- Active: 1965–present
- Allegiance: Vietnam
- Branch: National Liberation Front for South Vietnam (1965–1976) People's Army of Vietnam (1976–present)
- Type: Infantry
- Role: Guerrilla (1965–1976) Regular infantry (1976–present)
- Size: Division
- Part of: 7th Military Region
- Engagements: Vietnam War Battle of Long Tan; Battle of Bien Hoa; Battle of Long Binh; Battle of Snuol; Battle of Loc Ninh; Battle of Svay Rieng;

= 5th Infantry Division (Vietnam) =

The VC 5th Infantry Division was a division of the Viet Cong during the Vietnam War and later became part of the People's Army of Vietnam.

==History==
The division was formed on 23 October 1965 from the 4th "Đồng Nai" Regiment and the newly formed 5th Regiment, which was drawn from local forces. The division later comprised the 274th Regiment (Vietnamese: 4th "Đồng Nai" Regiment) and 275th Regiment (Vietnamese: "Cá Gô" 55 Regiment) plus supporting units.

The VC 5th Division's headquarters were located in northeast Phước Tuy, in the Mây Tào Mountains; the 274th Regiment's headquarters were located in the Hát Dịch area and the 275th Regiment's headquarters were located somewhere in the Mây Tào Mountains, generally known as the May Tao Secret Zone, although the precise locations are unknown. The division operated in the Bien Hoa, Đồng Nai, Phước Tuy and Long Khánh provinces. North Vietnamese regulars reïnforced the division during operations.

As part of the campaign against Saigon, the division was tasked with isolating the eastern provinces by interdicting the main roads and highways, including Highways 1 and 15 and provincial routes 2 and 23. It this role it proved a major challenge to the Army of the Republic of Vietnam, with the 275th Regiment successfully ambushing a Republic battalion near Binh Gia on 11 November 1965.

The PAVN claim that the Division's 4th and 5th Regiments attacked the U.S. base at Vung Tau on 12 March 1966 "killing 300 enemy and destroying 30 helicopters." No other sources confirm such an attack.

On 18 August 1966 the elements of the division participated in the Battle of Long Tan against Australian Army forces.

During the 1968 Tet Offensive the Division attacked Bien Hoa Air Base and Long Binh Post. The attacks were a failure and total PAVN/VC losses were 567 dead and 47 captured and 11 U.S. killed. Following the Tet Offensive the 174th Regiment was assigned to reinforce the division.

By 1971 the division was operating in Cambodia and PAVN command formed the corps-sized Group 301, comprising the 5th Division, the 7th Division, and 9th Division as well as the 28th Artillery Regiment and the 12th Anti-aircraft Machine Gun Battalion. The division fought in the Battle of Snuol in late May 1971.
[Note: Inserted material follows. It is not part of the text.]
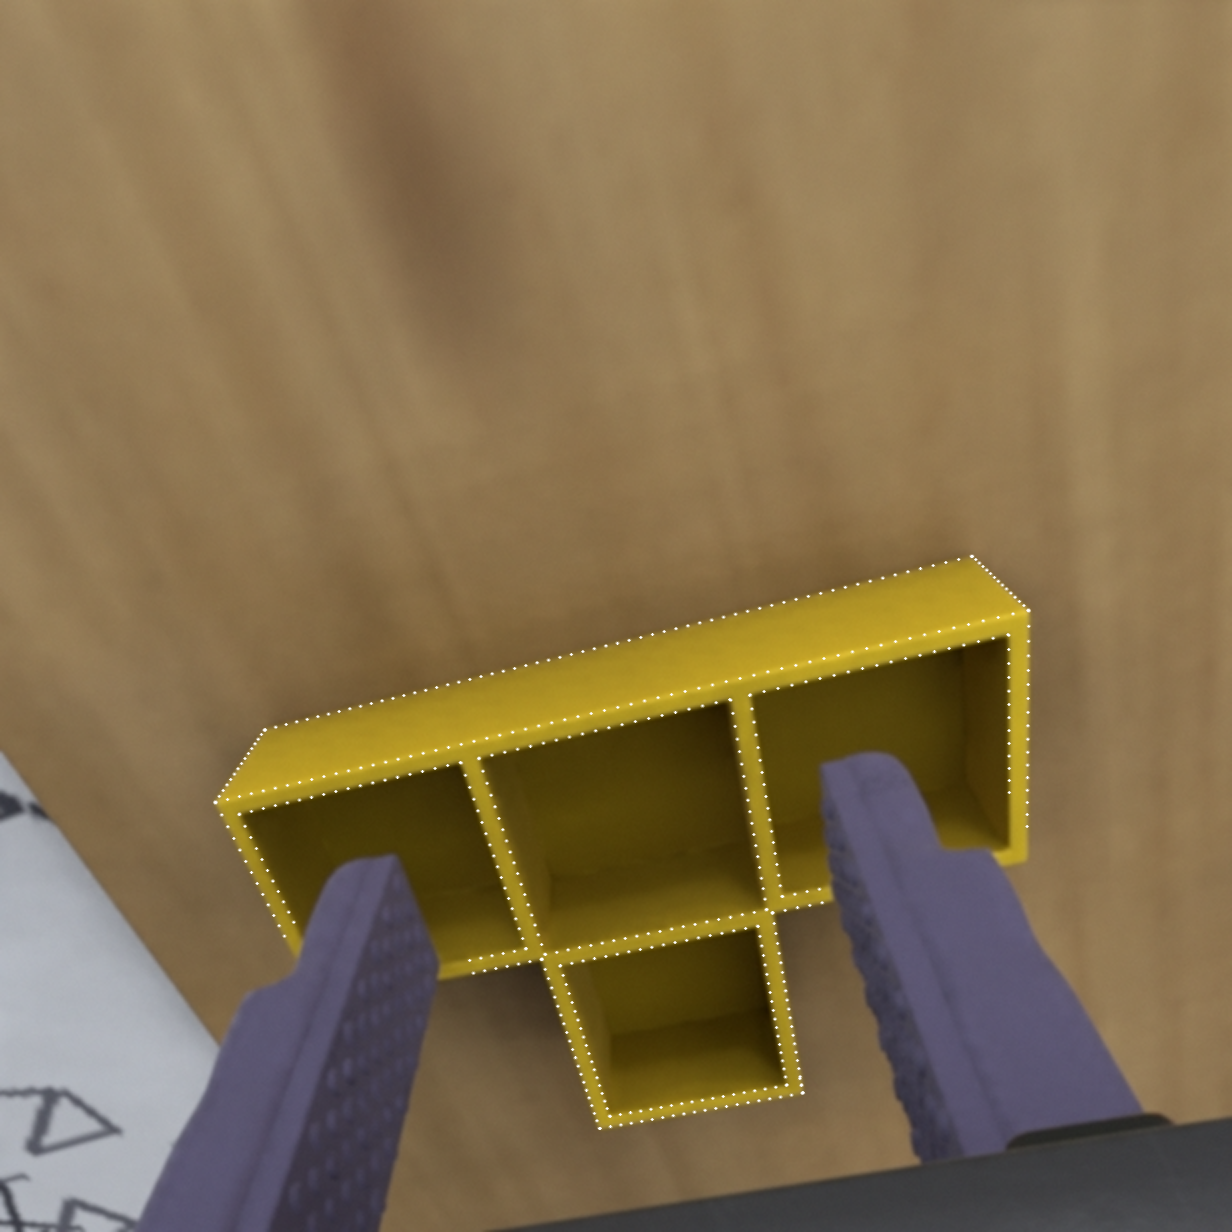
During the Easter Offensive the division fought the Battle of Loc Ninh from 4-7 April 1972, capturing the town but suffering heavy casualties from U.S. airstrikes. The division then joined other PAVN forces fighting in the Battle of An Lộc.

From 27 March to 2 May 1974 the division's base area in Svay Rieng Province south of the Elephant's Foot was attacked by the ARVN 25th Division and 7th Ranger Group in the Battle of Svay Rieng. The ARVN claimed PAVN losses of over 1,200 killed and 65 captured and the division's base area severely damaged, while ARVN losses were less than 100 killed.

In early 1975 in preparation for the 1975 Spring Offensive the PAVN command formed the 232nd Group comprising the division and the 3rd Division. In early April the division attacked ARVN outposts at Thủ Thừa and Bến Lức but were repulsed. In late April the division cut Route 4 near Bến Lức blocking the movement of ARVN units from the southwest towards Saigon. On 30 April the division advanced up Route 4 and attacked Tân An and Thủ Thừa forcing the surrender of the ARVN 22nd Division and 6th Ranger Group.

Presently, the 5th Division is under the 7th Military Region.

==Notable members==
- Nguyen Hoa - First commanding officer.